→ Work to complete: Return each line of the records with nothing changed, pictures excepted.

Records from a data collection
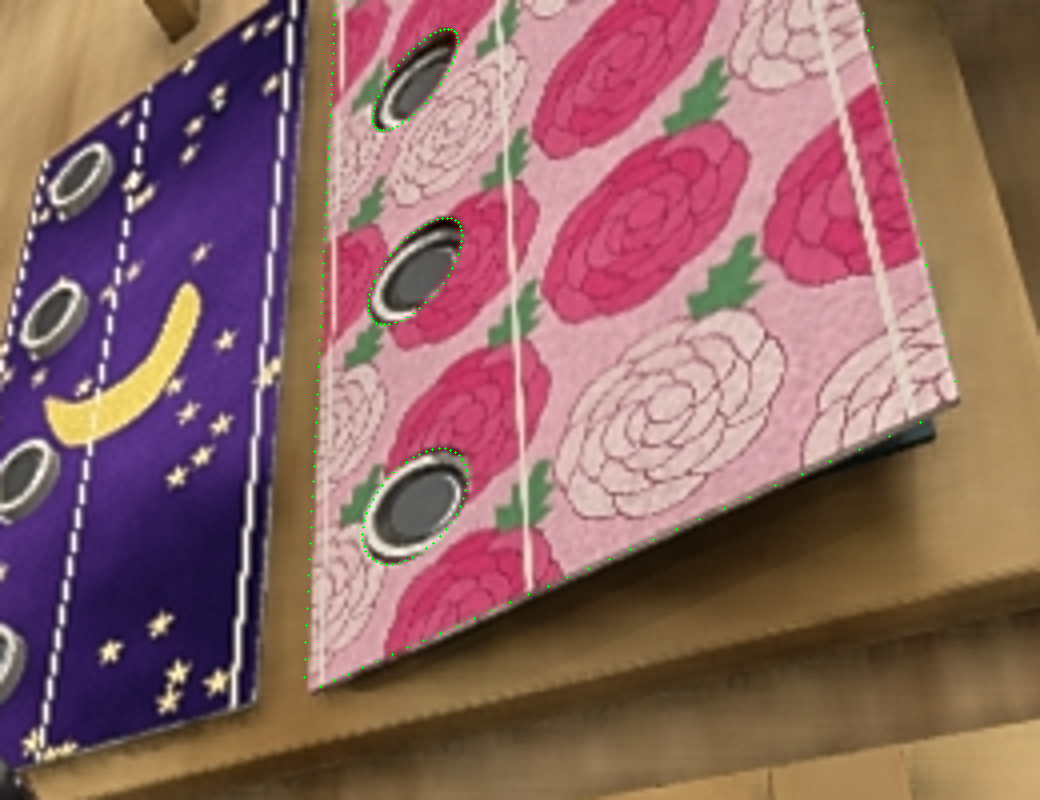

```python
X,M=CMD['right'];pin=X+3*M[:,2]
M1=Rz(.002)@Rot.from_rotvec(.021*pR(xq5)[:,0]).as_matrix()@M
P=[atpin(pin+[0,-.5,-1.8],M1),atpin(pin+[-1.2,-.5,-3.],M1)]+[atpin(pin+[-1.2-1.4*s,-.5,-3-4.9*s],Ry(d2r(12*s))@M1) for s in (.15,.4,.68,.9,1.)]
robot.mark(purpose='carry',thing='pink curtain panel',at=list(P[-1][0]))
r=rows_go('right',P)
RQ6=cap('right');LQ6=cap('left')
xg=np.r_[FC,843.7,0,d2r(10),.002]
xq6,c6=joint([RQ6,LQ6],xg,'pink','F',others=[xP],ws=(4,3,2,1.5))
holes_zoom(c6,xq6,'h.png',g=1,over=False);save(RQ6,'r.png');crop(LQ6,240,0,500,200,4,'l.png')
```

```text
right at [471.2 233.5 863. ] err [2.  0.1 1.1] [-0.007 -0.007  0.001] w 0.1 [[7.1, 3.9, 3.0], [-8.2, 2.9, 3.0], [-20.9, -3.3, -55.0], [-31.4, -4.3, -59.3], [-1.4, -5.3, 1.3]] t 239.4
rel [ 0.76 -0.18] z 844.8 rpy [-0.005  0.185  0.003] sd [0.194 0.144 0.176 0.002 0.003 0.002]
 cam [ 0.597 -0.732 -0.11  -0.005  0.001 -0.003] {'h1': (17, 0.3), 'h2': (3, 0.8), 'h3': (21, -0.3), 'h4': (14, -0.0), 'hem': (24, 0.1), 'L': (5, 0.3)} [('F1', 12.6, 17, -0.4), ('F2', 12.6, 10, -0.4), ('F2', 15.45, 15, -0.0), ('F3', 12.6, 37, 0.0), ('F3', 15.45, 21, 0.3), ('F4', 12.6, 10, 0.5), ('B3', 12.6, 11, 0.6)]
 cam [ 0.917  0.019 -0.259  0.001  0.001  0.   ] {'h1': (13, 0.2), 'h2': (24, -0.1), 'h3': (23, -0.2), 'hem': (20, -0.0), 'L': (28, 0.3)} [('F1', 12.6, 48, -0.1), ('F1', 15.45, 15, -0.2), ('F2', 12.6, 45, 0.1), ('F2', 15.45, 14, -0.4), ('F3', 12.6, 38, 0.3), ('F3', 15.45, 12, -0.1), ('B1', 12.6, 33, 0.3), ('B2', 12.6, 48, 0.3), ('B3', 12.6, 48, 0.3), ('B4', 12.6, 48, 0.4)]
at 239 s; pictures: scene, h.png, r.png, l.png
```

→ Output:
```python
X,M=CMD['right'];pin=X+3*M[:,2]
M1=Rz(.002)@Rot.from_rotvec(.021*pR(xq5)[:,0]).as_matrix()@M
P=[atpin(pin+[0,-.5,-1.8],M1),atpin(pin+[-1.2,-.5,-3.],M1)]+[atpin(pin+[-1.2-1.4*s,-.5,-3-4.9*s],Ry(d2r(12*s))@M1) for s in (.15,.4,.68,.9,1.)]
robot.mark(purpose='carry',thing='pink curtain panel',at=list(P[-1][0]))
r=rows_go('right',P)
RQ6=cap('right');LQ6=cap('left')
xg=np.r_[FC,843.7,0,d2r(10),.002]
xq6,c6=joint([RQ6,LQ6],xg,'pink','F',others=[xP],ws=(4,3,2,1.5))
holes_zoom(c6,xq6,'h.png',g=1,over=False);save(RQ6,'r.png');crop(LQ6,240,0,500,200,4,'l.png')
```

```text
right at [471.2 233.5 863. ] err [2.  0.1 1.1] [-0.007 -0.007  0.001] w 0.1 [[7.1, 3.9, 3.0], [-8.2, 2.9, 3.0], [-20.9, -3.3, -55.0], [-31.4, -4.3, -59.3], [-1.4, -5.3, 1.3]] t 239.4
rel [ 0.76 -0.18] z 844.8 rpy [-0.005  0.185  0.003] sd [0.194 0.144 0.176 0.002 0.003 0.002]
 cam [ 0.597 -0.732 -0.11  -0.005  0.001 -0.003] {'h1': (17, 0.3), 'h2': (3, 0.8), 'h3': (21, -0.3), 'h4': (14, -0.0), 'hem': (24, 0.1), 'L': (5, 0.3)} [('F1', 12.6, 17, -0.4), ('F2', 12.6, 10, -0.4), ('F2', 15.45, 15, -0.0), ('F3', 12.6, 37, 0.0), ('F3', 15.45, 21, 0.3), ('F4', 12.6, 10, 0.5), ('B3', 12.6, 11, 0.6)]
 cam [ 0.917  0.019 -0.259  0.001  0.001  0.   ] {'h1': (13, 0.2), 'h2': (24, -0.1), 'h3': (23, -0.2), 'hem': (20, -0.0), 'L': (28, 0.3)} [('F1', 12.6, 48, -0.1), ('F1', 15.45, 15, -0.2), ('F2', 12.6, 45, 0.1), ('F2', 15.45, 14, -0.4), ('F3', 12.6, 38, 0.3), ('F3', 15.45, 12, -0.1), ('B1', 12.6, 33, 0.3), ('B2', 12.6, 48, 0.3), ('B3', 12.6, 48, 0.3), ('B4', 12.6, 48, 0.4)]
at 239 s; pictures: scene, h.png, r.png, l.png
```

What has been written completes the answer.